Titre : L’ordre du jour
Auteur : Eric Vuillard
Éditeur : Actes Sud
Nombre de pages : 160
Date de parution : 3 mai 2017
Après Tristesse de la terre et 14 Juillet, Eric Vuillard s’installe en conteur d’évènements historiques, loin des faits ressassés des livres d’histoire. Dire qu’il vulgarise l’Histoire serait réducteur, il lui donne une lumière différente en incarnant de manière anecdotique les faits, en donnant du poids aux personnages qui transmettent une vision humaine.
L’Histoire se vit, se ressent. Et de ces analyses sur le passé, le lecteur ne doit-il pas retenir une mise en garde sur le présent?
Tout commence le lundi 20 février 1933. Vingt-quatre chefs d’entreprise, costumes trois pièces, crânes chauves, » le nirvana de l’industrie et de la finance » sont réunis au Palais du Président de l’Assemblée par Hermann Goering. Là, le chancelier Hitler leur demande de financer la campagne électorale pour faire triompher le parti nazi.

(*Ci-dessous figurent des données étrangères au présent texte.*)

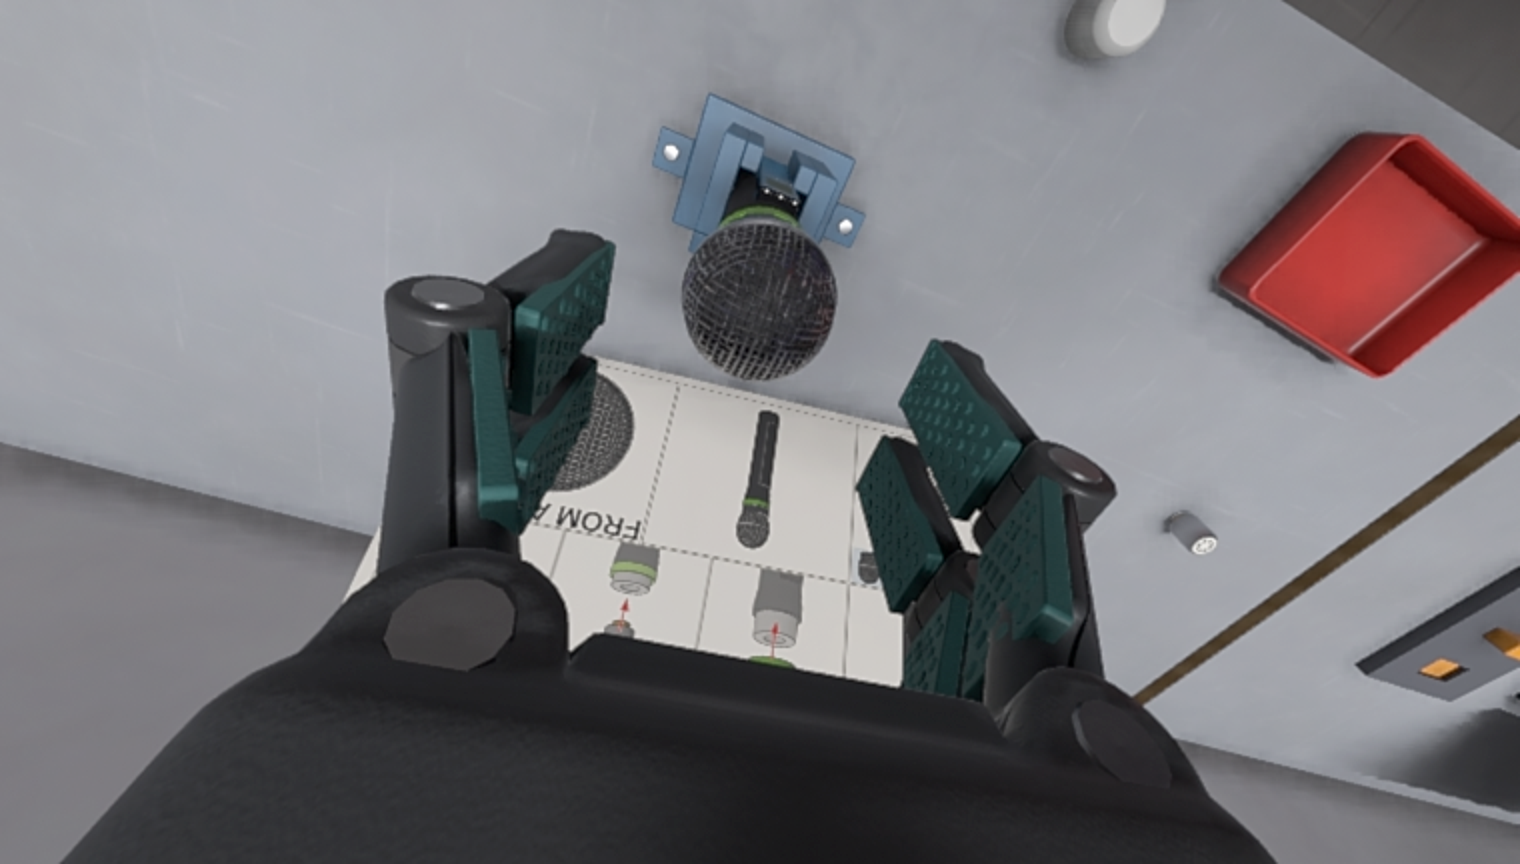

« il fallait en finir avec un régime faible, éloigner la menace communiste, supprimer les syndicats et permettre à chaque patron d’être un Führer dans son entreprise. »
Rien qui ne leur semble aberrant, la corruption est un poste du budgets des grandes entreprises.
Que dire de la bienveillance de Lord Halifax lorsqu’il rencontre Goering en novembre 1937? Tant d’évènements annonciateurs de la folie d’Hitler avaient déjà eu lieu ( Dachau, la nuit des longs couteaux…)
Sans parler de cette comédie jouée par Schuschnig, le chancelier d’Autriche, déguisé en skieur pour rencontrer Hitler en février 1938 à Berchtesgaden.
» Le Führer attirait les autres à lui par une force magnétique, puis les repoussait avec une telle violence, qu’un abîme s’ouvrait alors, que rien ne pouvait combler. »
Par faiblesse, Schuschnig cède à la demande d’Hitler de nommer un nazi comme ministre de l’Intérieur en Autriche. S’engage alors une danse macabre entre le Président et le chancelier autrichiens et Hitler.
En mars, les Panzers allemands foncent sur l’Autriche. Enfin foncent…si ils n’étaient pas tombés en panne le long de la route. La démonstration de force tourne court. Et pourtant les films de propagande nazie montrent ces chars dans les rues de Vienne acclamés par la population enfin libérée. L’Anschluss semble une réussite prodigieuse mais, déjà à l’époque, la communication est manipulée, les acclamations post-synchronisées. Hitler voulait faire croire à l’Europe que c’est en sauveur du peuple autrichien qu’il s’engageait dans ce projet et non pour annexer le pays.
Et pendant ce temps, le Premier ministre anglais se retrouve coincé par un envoyé d’Hitler à un déjeuner à Downing street.
Eric Vuillard s’amuse et nous amuse en fouinant dans les petits travers de l’Histoire. Non content de trouver les anecdotes qui cristallisent notre mémoire en mettant cependant en exergue les rouages d’un drame historique, il nous délecte d’images et de mots inhabituels.
Ici, on flanoche, piapiate, esquiche, rognonne et on s’amuse de la palinodie du président autrichien.
Mais si la littérature permet tout, si l’auteur démonte avec ironie un engrenage historique fatal, c’est pour mieux montrer où peut conduire les comportements irresponsables de chefs d’entreprises, politiques, décideurs, aveugles des conséquences d’un choix personnel et intéressé.
Commentaires
Bien envie de gouter cette plume et découvrir cet auteur. Mais du coup, lequel me conseillerais-tu ?
Tout dépend ce que tu aimes. Tristesse de la terre est un peu plus long, plus proche du roman d’aventure mais avec toujours cet apport historique. 14 Juillet et L’ordre du jour sont davantage dans le regard personnel d’un fait historique mais avec aussi beaucoup d’humanité.
Je n’ai pas lu ceux avant Tristesse de la terre. Ce qui est sûrement dommage mais j’y viendrai.
Je le note, j’aime son écriture, sa façon de nous déc rire l’histoire
Formidable, ton billet, sur ce livre qui ne l’est pas moins ! Une lecture vraiment éclairante, qui nous permet aussi de regarder notre époque avec plus de discernement.
Un excellent auteur qui ne me déçoit jamais
Malgré tout le bien que tu en dis, je ne suis pas tentée, n’ayant pas aimé du tout le style du précédent roman de l’auteur.
Inutile de continuer, nous sommes dans le même style avec ce nouveau roman
Enfin lu. J’ai beaucoup aimé 🙂 Je pense lire d’autres romans de l’auteur.